Home » UGM Nilai Penolakan Kebijakan Refleksi Ketidakpuasan Publik

UGM Nilai Penolakan Kebijakan Refleksi Ketidakpuasan Publik

by Raja H. Napitupulu
2 minutes read
Hadna

Belakangan ini, banyak kebijakan pemerintah yang mendapat penolakan masyarakat. Penolakan itu dinilai sebagai wujud refleksi ketidakpuasan publik terhadap kebijakan pemerintah.

Hal itu diungkapkan Ketua Program Studi Doktor Kepemimpinan dan Inovasi Kebijakan UGM, Prof. Agus Heruanto Hadna, di Yogyakarta, Senin (10/06/2024).

“Penolakan kebijakan adalah refleksi dari ketidakpuasan terhadap situasi dan kondisi yang terjadi. Utamanya pada saat kebijakan tersebut dimunculkan,” ujar dia.

Ia menjelaskan, untuk menghasilkan kebijakan yang efektif harus memperhatikan beberapa hal.

Pertama, harus memperhatikan rumusan masalah kebijakan yang tepat. Dan kedua, kebijakan harus dilakukan pada situasi dan kondisi yang tepat.

“Bahwa rumusan kebijakan yang tepat pun, belum tentu menjadi jaminan bahwa kebijakan tersebut akan bisa diimplementasikan dengan baik,” ungkap dia.
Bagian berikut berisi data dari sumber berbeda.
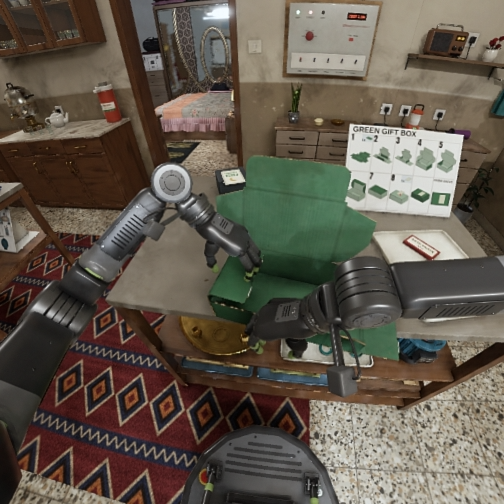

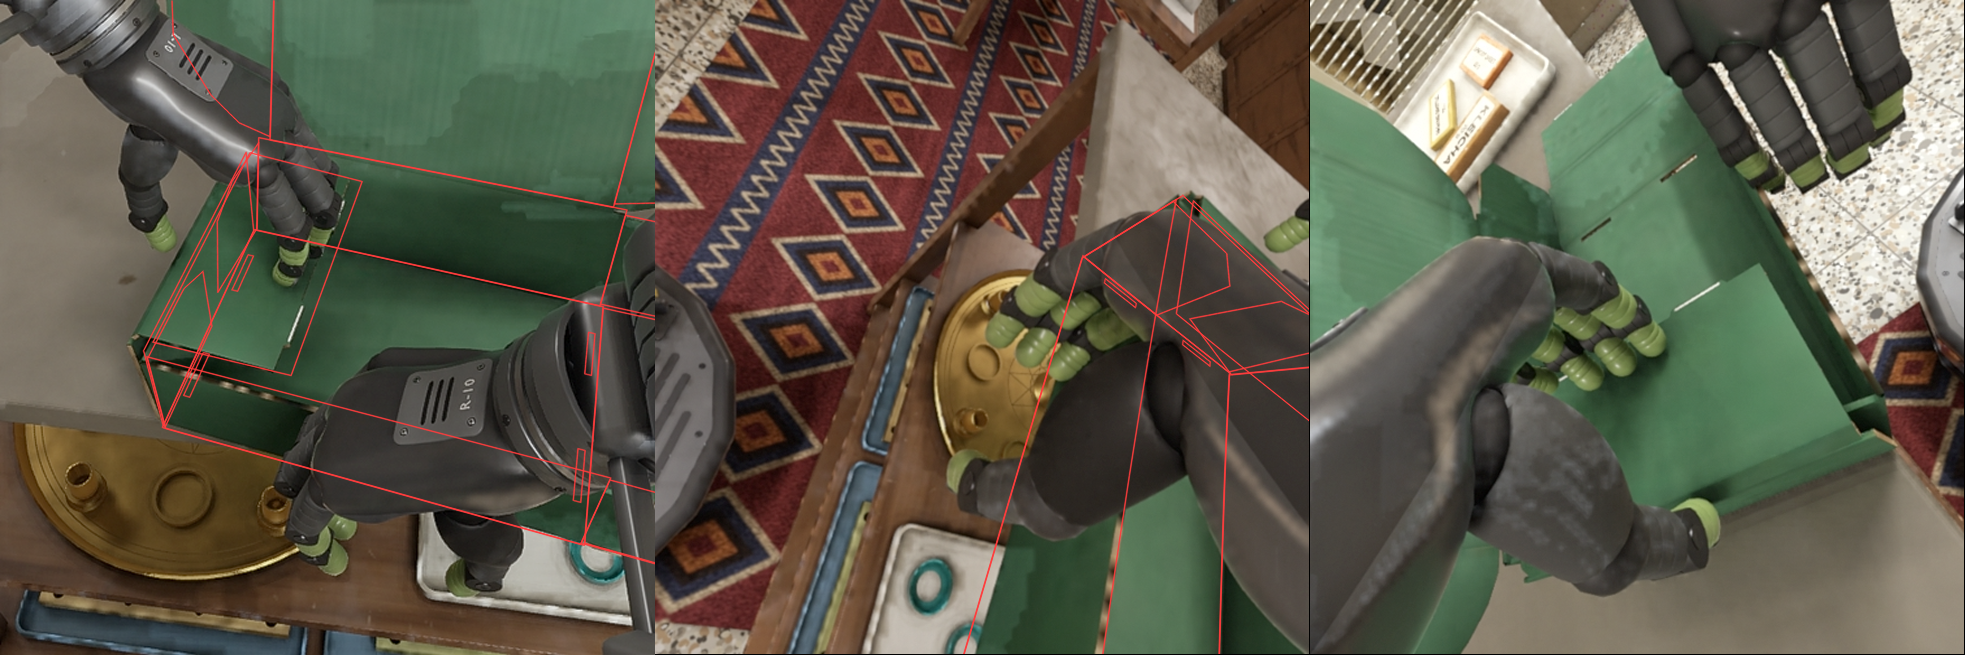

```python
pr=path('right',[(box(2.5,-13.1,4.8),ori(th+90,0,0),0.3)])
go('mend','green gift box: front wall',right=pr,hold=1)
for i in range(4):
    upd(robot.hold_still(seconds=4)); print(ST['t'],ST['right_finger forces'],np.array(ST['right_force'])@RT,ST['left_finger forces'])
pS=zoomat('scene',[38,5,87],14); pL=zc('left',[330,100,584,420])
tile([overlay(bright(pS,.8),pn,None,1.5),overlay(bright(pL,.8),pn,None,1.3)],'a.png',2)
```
Menurut dia, suatu kebijakan dapat menjadi tidak produktif manakala tidak mempertimbangkan bagaimana situasi dan kondisi yang terjadi pada saat itu.

Misalnya aspek politik ekonomi, budaya, tekanan internasional, dan sebagainya. Berbagai aspek ini menjadi hal penting yang harus diperhatikan secara cermat.

Gonta Ganti Kebijakan

Periode dua bulan terakhir, pemerintah mempertontonkan ‘gonta-ganti’ kebijakan kepada masyarakat. Misalnya, perubahan kebijakan pemerintah yang akhirnya menahan rencana kenaikan uang kuliah tunggal (UKT) pada mahasiswa baru tahun 2024.

Perubahan itu terjadi akibat kerasnya penolakan masyarakat dan mahasiswa yang kemudian direspon oleh parlemen. Bahkan parlemen menilai pemerintah tidak berpihak pada rakyat dengan rencana kenaikan UKT tersebut. Kebijakan itu dicabut Mendikbud Nadiem Makarim pasca bertemu Jokowi.

Baca Juga  Indonesia Butuh Tata Kelola Kebutuhan Dasar, Anies: Beras Mahal dan Petani Tidak Sejahtera

Berikutnya, Menteri PUPR Basuki Hadimuljono menyatakan ada kemungkinan dana pekerja Indonesia sekitar 2,5% yang ditujukan untuk Tapera, akan dikaji lagi.

Kebijakan akan dikaji pasca meluapnya gelombang aksi unjuk rasa masyarakat. Padahal sebelumnya Jokowi baru meneken kebijakan itu yang akan diberlakukan tahun 2027 bagi seluruh pekerja di Indonesia, termasuk bagi pekerja yang sudah mempunyai rumah.

Kebijakan Pemprov DKI

Terbaru adalah, pernyataan Satpol PP DKI Jakarta yang menyebut akan mengenakan sanksi denda Rp50 juta ke warga jikalau dirumahnya kedapatan sarang jentik nyamuk malaria.

Pemberian sanksi denda itu sesuai Pasal 21 dan 22 Ayat 1 Peraturan Daerah Nomor 6 Tahun 2007 tentang Pengendalian Penyakit Demam Berdarah Dengue (DBD).

Namun kemudian, Pj Gubernur DKI Heru Budi menyebutkan bahwa sanksi denda Rp50 juta bagi warga yang rumahnya menjadi sarang jentik nyamuk, cuma gertakan pemerintah. Tujuannya, agar warga Jakarta peduli dalam mengatasi penyakit demam berdarah.

Akibat kebijakan-kebijakan pemerintah di atas, masyarakat merespon dengan melakukan aksi unjuk rasa menolak kebijakan tersebut.

“Nah, saya kira kasus-kasus di atas ini adalah cerminan dari kedua aspek tersebut di atas. Yaitu, penyusunan kebijakan pemerintah tidak memperhatikan rumusan masalah kebijakan yang tepat. Dan juga tidak memerhatikan situasi dan kondisi yang tepat,” tutup Prof Hadna yang juga Guru Besar Fakultas Ilmu Sosial dan Ilmu Politik (FISIP) UGM itu.